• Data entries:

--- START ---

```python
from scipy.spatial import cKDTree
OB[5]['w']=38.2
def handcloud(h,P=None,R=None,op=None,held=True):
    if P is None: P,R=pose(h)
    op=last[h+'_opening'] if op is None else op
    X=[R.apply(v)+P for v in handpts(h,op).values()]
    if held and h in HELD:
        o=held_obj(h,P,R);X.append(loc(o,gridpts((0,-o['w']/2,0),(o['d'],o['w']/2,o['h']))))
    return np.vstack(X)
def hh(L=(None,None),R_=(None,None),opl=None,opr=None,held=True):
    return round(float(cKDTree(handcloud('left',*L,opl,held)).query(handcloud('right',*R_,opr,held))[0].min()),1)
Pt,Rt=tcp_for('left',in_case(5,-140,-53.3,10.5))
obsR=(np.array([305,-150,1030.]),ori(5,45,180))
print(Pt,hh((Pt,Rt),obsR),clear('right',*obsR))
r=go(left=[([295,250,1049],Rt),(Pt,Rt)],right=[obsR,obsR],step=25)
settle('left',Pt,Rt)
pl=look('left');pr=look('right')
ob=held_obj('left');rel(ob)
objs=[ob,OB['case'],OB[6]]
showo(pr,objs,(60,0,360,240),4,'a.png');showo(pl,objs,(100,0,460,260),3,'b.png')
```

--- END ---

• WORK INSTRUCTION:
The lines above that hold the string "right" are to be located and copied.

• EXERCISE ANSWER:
    return round(float(cKDTree(handcloud('left',*L,opl,held)).query(handcloud('right',*R_,opr,held))[0].min()),1)
print(Pt,hh((Pt,Rt),obsR),clear('right',*obsR))
r=go(left=[([295,250,1049],Rt),(Pt,Rt)],right=[obsR,obsR],step=25)
pl=look('left');pr=look('right')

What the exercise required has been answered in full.